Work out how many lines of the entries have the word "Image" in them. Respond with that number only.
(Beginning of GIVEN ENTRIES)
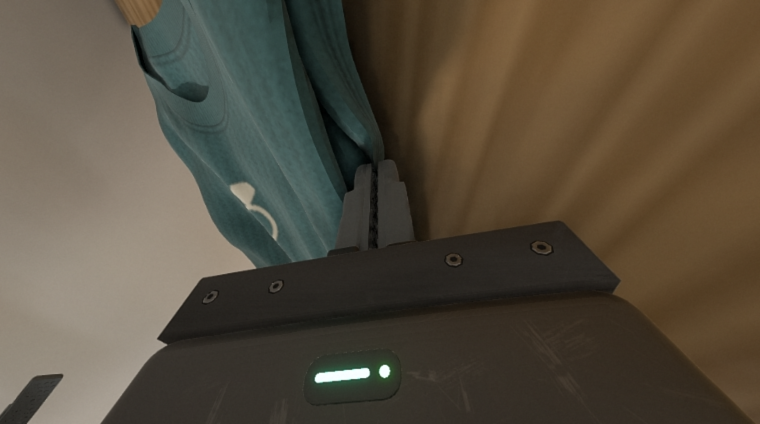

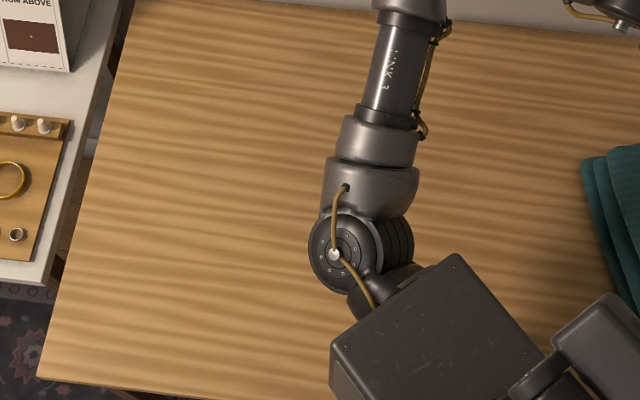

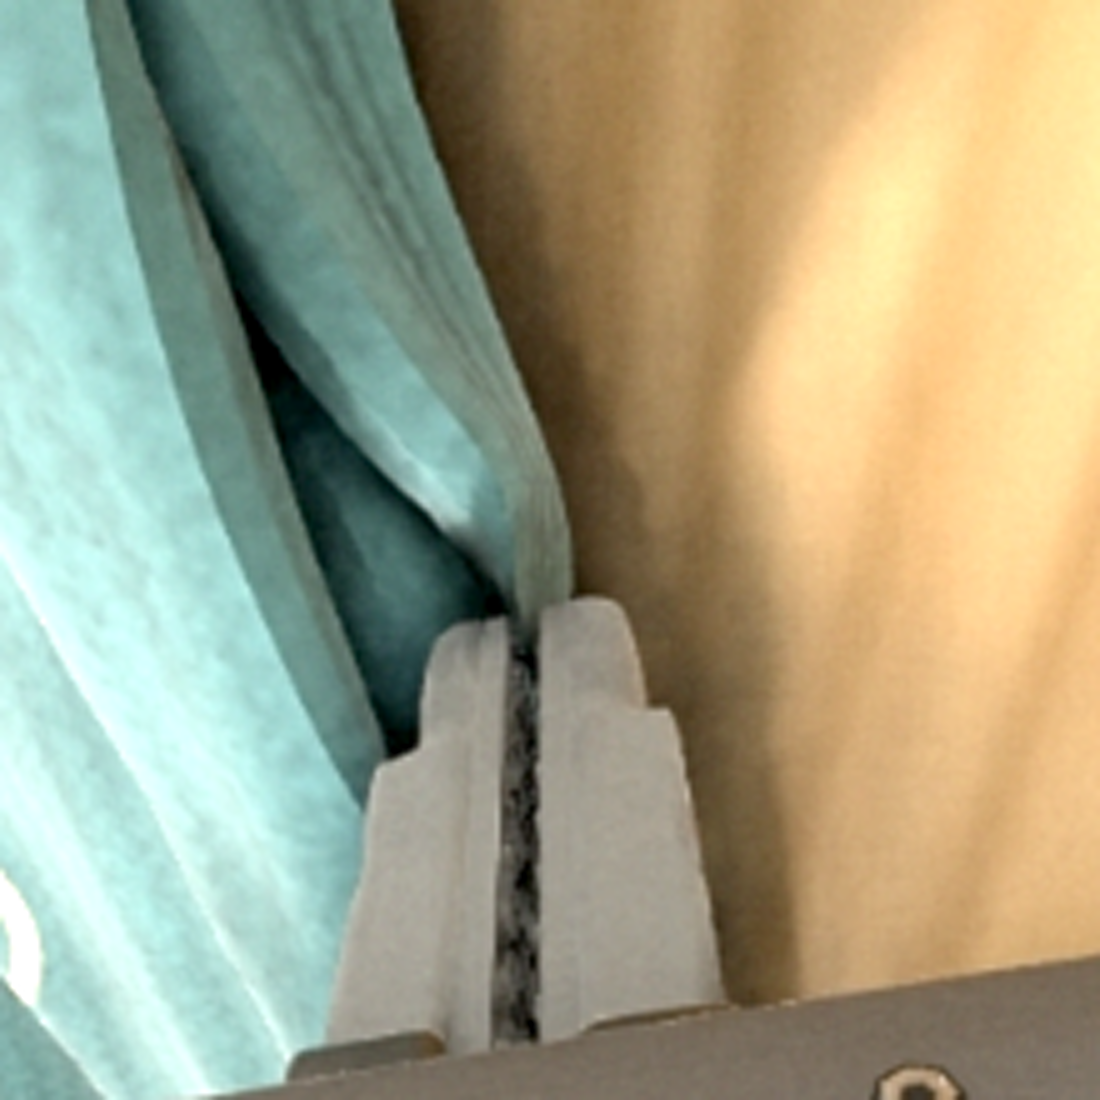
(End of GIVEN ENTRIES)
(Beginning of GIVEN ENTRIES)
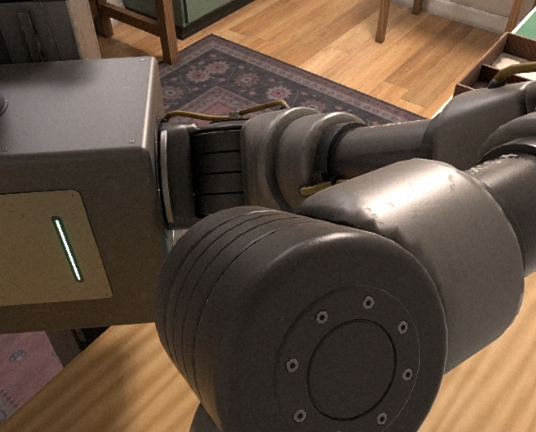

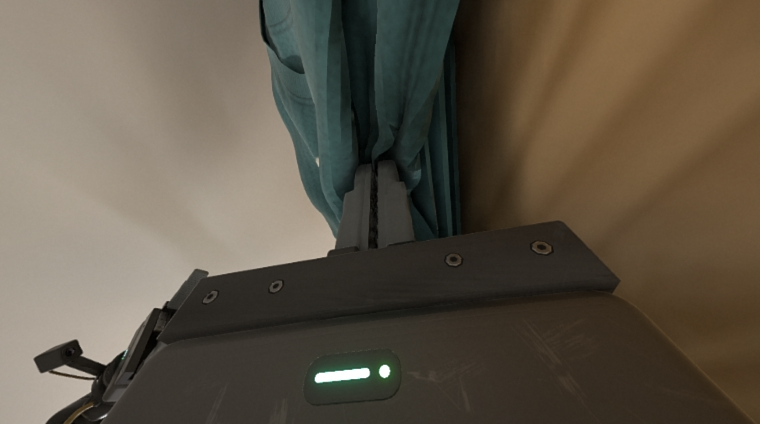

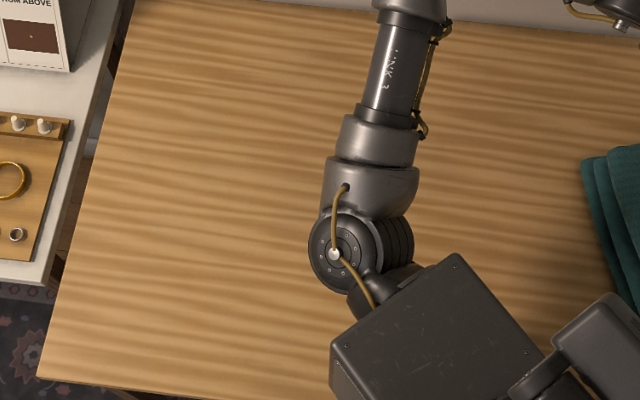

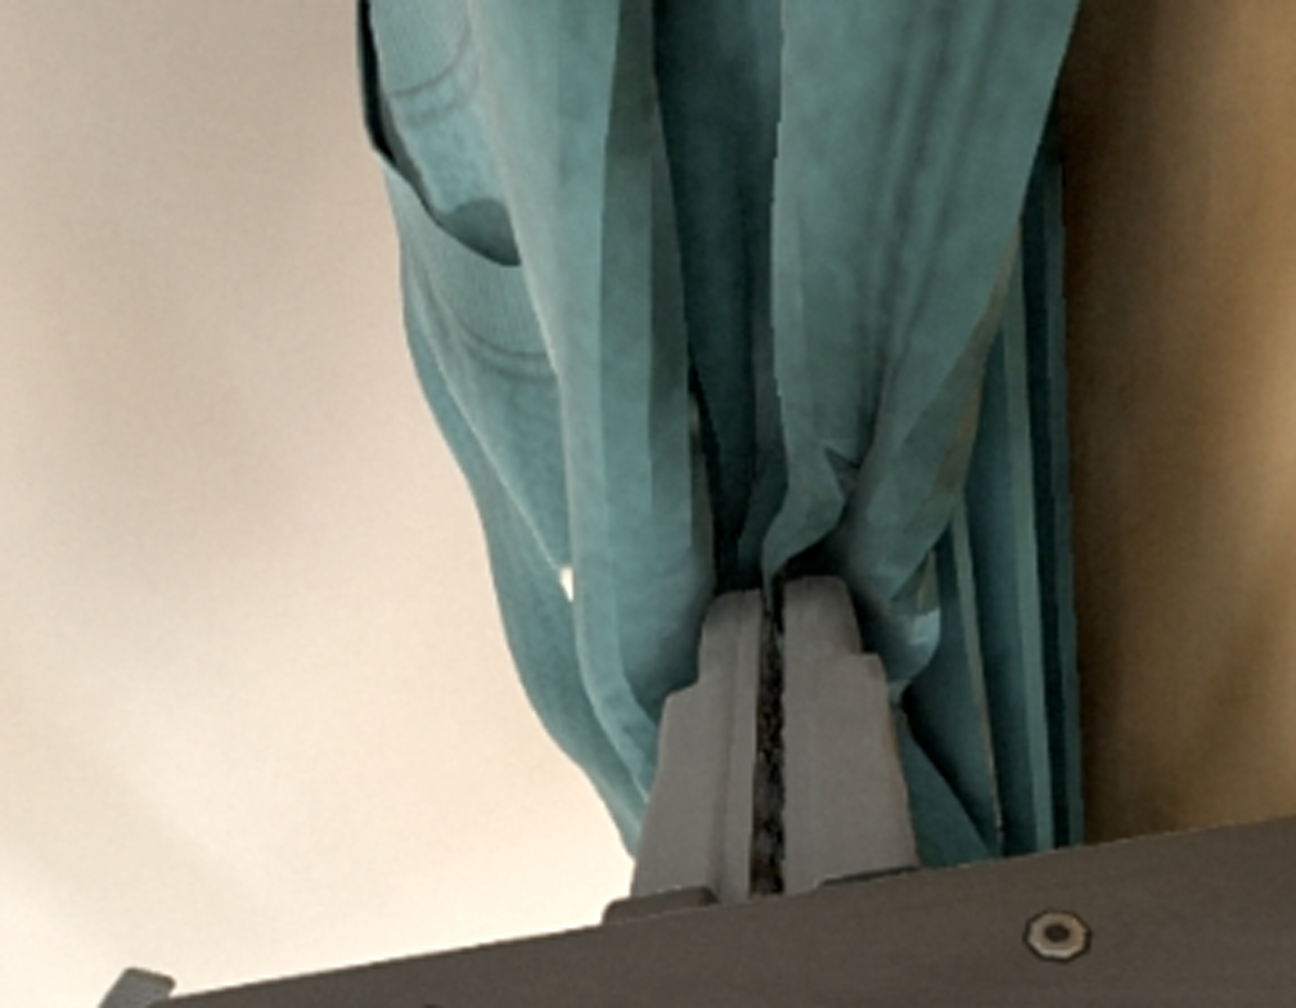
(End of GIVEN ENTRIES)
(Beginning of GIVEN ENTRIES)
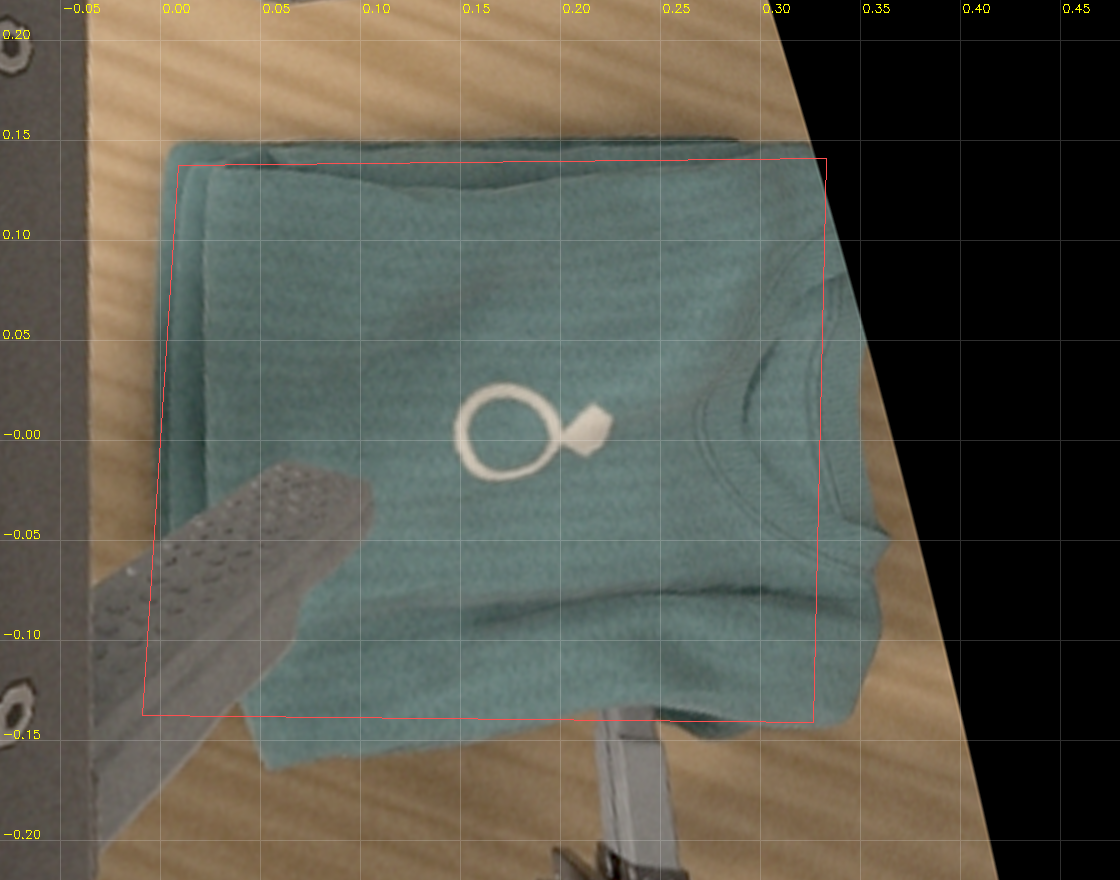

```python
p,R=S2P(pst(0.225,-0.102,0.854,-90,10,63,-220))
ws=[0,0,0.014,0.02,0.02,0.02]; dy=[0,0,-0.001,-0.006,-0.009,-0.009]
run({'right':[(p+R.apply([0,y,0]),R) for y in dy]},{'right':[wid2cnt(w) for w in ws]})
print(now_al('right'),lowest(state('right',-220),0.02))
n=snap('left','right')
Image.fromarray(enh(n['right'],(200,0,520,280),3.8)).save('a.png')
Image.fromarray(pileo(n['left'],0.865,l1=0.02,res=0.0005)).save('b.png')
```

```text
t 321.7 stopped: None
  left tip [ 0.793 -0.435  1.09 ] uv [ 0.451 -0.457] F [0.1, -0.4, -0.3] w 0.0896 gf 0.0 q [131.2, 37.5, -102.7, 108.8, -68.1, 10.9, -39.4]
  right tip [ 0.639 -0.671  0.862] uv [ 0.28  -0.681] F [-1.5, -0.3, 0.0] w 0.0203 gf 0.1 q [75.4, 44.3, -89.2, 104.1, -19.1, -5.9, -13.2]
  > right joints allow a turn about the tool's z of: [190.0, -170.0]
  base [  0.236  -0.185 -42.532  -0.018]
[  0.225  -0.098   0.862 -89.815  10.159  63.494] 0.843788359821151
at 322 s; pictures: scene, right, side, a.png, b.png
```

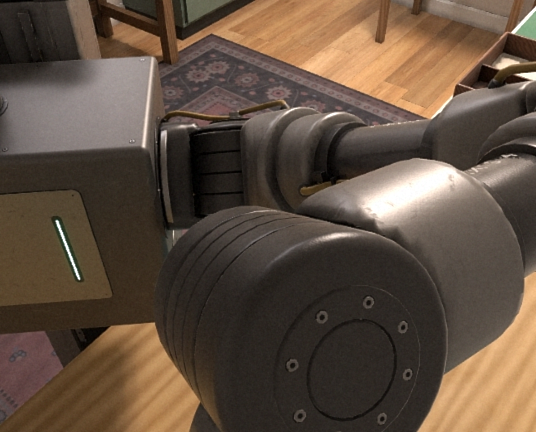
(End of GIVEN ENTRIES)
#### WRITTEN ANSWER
2